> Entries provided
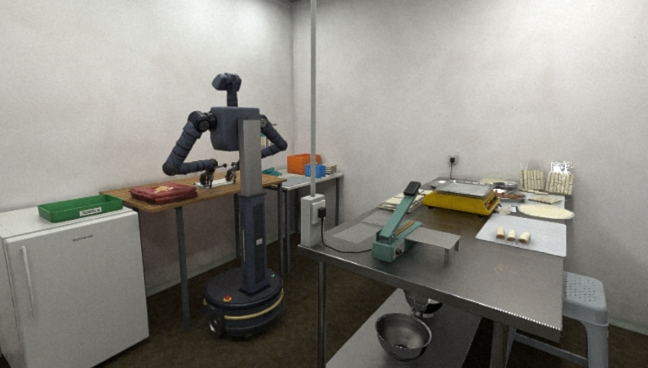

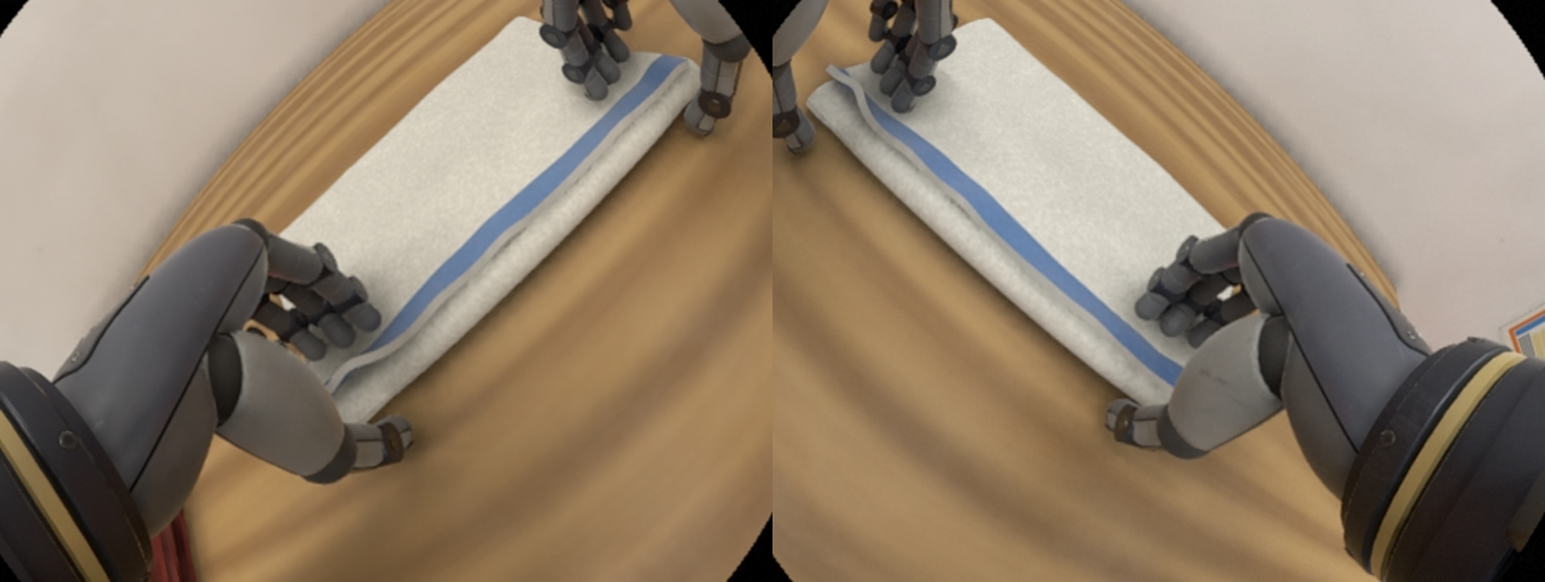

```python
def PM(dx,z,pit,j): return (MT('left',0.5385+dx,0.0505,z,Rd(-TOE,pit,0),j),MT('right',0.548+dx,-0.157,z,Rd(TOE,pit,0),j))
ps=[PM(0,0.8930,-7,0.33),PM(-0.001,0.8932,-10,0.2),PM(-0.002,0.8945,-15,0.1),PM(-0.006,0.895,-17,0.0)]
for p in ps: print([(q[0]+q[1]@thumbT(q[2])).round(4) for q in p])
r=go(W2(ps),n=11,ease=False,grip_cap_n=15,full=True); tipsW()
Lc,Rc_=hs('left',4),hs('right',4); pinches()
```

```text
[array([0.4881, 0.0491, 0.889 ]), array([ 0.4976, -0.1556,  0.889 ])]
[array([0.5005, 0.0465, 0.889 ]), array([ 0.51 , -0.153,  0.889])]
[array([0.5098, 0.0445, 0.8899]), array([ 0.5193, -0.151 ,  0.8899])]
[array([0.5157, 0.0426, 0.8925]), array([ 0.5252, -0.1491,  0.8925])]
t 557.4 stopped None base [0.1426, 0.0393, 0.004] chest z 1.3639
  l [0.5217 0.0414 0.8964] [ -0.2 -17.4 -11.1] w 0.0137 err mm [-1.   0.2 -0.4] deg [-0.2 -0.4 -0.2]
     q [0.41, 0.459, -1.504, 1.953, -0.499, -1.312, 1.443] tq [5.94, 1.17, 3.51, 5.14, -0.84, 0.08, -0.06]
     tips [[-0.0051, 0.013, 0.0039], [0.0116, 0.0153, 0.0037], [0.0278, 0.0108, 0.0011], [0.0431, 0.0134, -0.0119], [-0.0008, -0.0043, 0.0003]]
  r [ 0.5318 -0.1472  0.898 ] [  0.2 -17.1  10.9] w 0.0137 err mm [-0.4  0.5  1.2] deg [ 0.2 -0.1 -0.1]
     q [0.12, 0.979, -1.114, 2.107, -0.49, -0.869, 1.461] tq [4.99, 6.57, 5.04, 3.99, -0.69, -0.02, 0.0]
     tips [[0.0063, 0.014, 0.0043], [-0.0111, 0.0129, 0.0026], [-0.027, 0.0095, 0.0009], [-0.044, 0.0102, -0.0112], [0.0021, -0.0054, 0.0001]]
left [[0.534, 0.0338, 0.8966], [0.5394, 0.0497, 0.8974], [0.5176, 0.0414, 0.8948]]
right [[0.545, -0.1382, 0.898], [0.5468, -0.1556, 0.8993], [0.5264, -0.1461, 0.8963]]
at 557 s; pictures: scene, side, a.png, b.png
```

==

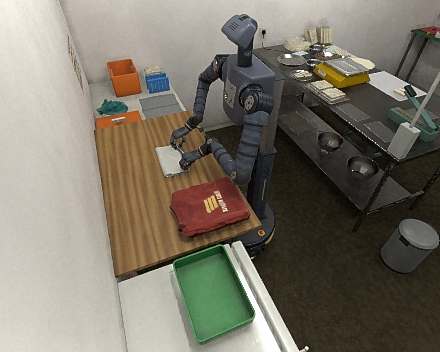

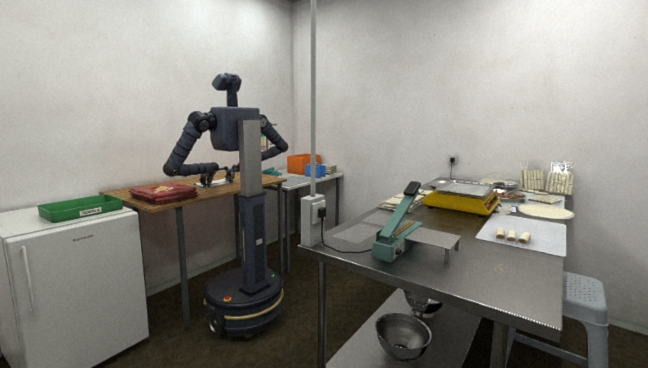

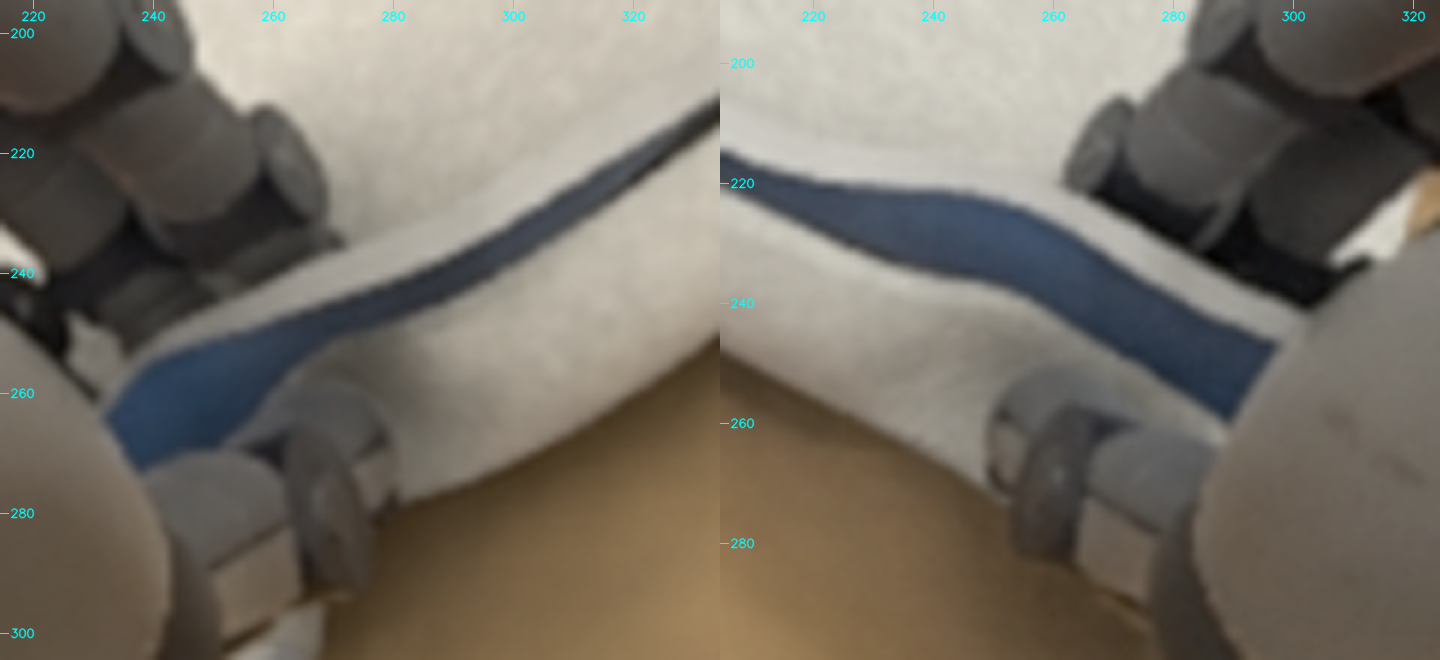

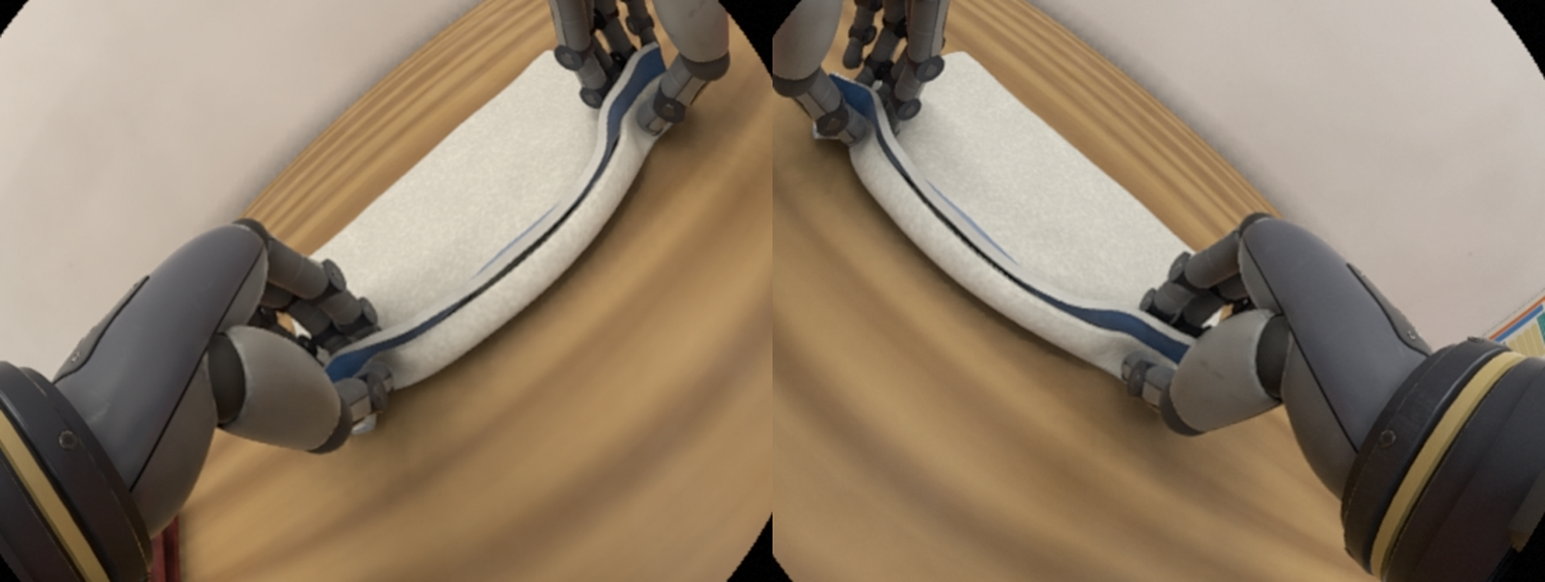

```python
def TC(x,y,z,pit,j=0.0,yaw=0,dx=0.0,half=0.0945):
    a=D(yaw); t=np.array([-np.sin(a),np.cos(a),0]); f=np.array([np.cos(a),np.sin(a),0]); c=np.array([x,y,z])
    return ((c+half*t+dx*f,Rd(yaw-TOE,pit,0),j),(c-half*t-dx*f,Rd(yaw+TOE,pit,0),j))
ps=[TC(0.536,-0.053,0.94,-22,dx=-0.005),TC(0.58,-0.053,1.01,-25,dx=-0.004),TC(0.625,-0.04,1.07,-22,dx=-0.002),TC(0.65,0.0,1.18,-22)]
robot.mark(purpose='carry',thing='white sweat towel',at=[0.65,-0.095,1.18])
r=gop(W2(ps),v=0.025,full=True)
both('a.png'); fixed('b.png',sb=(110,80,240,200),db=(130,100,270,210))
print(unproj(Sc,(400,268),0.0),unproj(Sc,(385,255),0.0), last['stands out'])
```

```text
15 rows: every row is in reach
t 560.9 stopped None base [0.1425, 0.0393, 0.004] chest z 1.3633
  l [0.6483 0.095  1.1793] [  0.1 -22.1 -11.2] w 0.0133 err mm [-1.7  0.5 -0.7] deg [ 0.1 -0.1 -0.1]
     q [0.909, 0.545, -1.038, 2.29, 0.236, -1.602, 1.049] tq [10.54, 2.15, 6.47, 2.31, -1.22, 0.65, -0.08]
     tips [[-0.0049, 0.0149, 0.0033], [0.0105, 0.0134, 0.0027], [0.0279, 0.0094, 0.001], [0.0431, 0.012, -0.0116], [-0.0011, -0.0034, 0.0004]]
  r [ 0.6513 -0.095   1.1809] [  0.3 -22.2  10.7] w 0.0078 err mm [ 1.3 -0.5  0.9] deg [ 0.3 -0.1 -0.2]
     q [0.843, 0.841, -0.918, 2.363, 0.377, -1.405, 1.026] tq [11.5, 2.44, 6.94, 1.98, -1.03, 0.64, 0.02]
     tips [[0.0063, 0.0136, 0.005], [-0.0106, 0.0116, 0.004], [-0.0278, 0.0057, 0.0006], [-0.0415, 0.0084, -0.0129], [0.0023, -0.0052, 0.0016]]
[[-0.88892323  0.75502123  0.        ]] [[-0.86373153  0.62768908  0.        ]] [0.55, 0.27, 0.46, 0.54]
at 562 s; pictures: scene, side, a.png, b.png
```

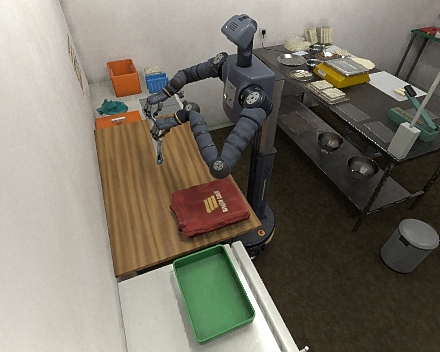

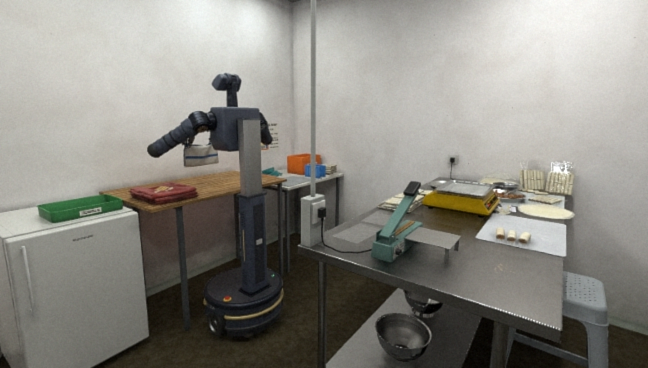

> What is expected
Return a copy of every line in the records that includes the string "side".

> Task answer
at 557 s; pictures: scene, side, a.png, b.png
at 562 s; pictures: scene, side, a.png, b.png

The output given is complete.